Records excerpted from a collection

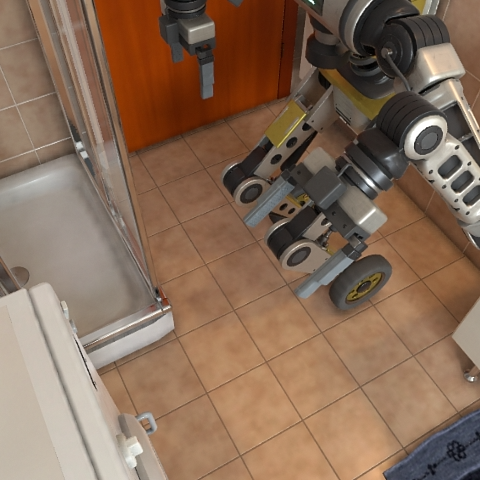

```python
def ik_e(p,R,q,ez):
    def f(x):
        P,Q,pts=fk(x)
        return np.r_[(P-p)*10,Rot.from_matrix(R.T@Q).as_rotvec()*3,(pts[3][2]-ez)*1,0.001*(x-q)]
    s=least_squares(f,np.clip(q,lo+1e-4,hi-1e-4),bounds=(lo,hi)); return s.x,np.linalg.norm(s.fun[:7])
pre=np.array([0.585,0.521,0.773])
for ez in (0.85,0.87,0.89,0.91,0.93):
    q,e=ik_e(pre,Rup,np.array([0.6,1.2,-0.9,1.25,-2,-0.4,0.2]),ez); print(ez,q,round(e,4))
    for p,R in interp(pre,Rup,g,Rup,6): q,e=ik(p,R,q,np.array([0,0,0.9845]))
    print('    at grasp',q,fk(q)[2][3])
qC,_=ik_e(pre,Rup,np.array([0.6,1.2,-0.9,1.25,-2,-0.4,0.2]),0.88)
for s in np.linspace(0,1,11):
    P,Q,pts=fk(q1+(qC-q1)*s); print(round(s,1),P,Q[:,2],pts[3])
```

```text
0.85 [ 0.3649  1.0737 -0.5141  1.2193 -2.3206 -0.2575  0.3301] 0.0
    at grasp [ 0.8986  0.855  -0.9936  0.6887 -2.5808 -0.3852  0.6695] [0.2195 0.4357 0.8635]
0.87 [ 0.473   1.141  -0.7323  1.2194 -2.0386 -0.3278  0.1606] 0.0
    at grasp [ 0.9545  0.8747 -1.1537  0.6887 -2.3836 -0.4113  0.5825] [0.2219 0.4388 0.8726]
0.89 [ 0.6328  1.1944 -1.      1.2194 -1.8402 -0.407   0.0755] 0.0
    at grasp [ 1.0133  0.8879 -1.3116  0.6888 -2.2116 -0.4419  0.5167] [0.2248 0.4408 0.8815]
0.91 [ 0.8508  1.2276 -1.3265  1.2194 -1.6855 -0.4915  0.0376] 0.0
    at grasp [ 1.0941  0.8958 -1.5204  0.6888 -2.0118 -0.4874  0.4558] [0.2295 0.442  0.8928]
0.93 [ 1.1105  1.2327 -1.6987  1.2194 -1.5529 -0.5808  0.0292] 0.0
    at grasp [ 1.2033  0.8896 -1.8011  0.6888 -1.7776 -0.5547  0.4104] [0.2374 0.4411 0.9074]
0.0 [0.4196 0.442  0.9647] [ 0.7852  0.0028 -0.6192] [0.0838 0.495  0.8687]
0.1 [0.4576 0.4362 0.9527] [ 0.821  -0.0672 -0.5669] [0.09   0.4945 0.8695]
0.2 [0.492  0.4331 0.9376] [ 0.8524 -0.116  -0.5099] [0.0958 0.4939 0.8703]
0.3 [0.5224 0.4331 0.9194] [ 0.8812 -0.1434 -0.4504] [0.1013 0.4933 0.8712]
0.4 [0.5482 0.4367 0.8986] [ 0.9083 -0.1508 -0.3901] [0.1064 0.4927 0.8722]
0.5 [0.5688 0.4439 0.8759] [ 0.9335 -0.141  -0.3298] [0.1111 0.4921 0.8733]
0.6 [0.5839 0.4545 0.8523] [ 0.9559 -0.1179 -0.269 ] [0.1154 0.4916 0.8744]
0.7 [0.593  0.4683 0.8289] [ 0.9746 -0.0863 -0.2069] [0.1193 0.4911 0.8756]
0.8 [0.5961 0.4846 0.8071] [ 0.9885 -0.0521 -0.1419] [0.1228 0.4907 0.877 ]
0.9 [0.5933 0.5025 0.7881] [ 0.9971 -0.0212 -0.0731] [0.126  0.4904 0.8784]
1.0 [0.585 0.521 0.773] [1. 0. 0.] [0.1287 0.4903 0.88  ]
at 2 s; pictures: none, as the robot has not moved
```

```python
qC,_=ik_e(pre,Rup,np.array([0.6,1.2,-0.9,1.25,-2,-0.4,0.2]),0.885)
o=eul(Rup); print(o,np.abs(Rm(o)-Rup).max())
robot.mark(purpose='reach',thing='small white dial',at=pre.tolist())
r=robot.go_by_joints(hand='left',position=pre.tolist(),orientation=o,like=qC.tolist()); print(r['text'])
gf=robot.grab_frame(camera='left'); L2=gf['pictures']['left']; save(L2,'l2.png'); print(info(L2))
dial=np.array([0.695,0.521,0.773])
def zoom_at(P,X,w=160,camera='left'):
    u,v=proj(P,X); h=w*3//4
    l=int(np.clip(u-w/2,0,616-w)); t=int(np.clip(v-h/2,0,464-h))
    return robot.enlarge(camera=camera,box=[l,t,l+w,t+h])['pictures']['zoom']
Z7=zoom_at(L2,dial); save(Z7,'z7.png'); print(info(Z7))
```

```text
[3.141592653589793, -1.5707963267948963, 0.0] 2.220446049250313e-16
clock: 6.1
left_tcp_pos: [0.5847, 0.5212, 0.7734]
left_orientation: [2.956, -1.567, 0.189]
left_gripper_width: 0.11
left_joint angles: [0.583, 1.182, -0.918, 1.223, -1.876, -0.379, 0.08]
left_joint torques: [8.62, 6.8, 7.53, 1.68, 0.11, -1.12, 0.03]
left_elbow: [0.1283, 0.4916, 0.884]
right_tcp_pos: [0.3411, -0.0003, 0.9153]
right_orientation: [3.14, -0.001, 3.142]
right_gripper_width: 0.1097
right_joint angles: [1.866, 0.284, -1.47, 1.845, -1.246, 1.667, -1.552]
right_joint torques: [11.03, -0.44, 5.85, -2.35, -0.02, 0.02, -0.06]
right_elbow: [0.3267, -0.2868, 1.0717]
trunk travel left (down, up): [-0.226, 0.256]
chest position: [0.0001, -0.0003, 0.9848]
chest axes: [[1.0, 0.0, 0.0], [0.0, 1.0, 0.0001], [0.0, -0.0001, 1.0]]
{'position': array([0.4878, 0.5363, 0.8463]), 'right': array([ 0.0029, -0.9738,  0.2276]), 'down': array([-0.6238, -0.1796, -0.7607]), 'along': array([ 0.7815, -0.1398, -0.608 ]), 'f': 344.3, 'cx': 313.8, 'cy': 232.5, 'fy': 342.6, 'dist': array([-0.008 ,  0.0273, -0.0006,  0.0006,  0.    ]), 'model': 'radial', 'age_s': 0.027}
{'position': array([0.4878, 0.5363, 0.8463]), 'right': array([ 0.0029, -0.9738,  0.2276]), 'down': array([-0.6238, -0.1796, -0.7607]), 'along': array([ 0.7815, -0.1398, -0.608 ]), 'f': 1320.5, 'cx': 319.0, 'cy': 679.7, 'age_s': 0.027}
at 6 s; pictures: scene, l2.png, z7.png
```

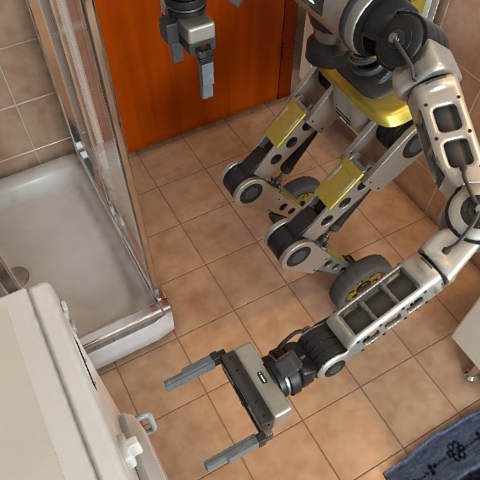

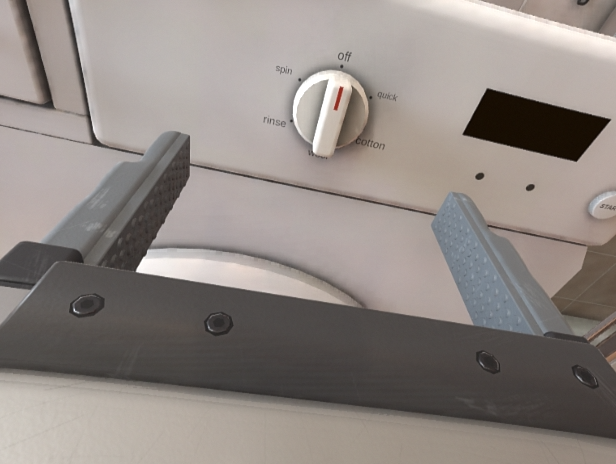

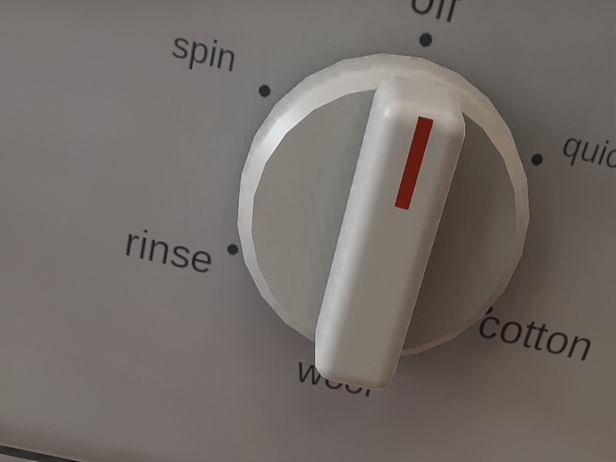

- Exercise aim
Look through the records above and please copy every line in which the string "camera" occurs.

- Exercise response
gf=robot.grab_frame(camera='left'); L2=gf['pictures']['left']; save(L2,'l2.png'); print(info(L2))
def zoom_at(P,X,w=160,camera='left'):
    return robot.enlarge(camera=camera,box=[l,t,l+w,t+h])['pictures']['zoom']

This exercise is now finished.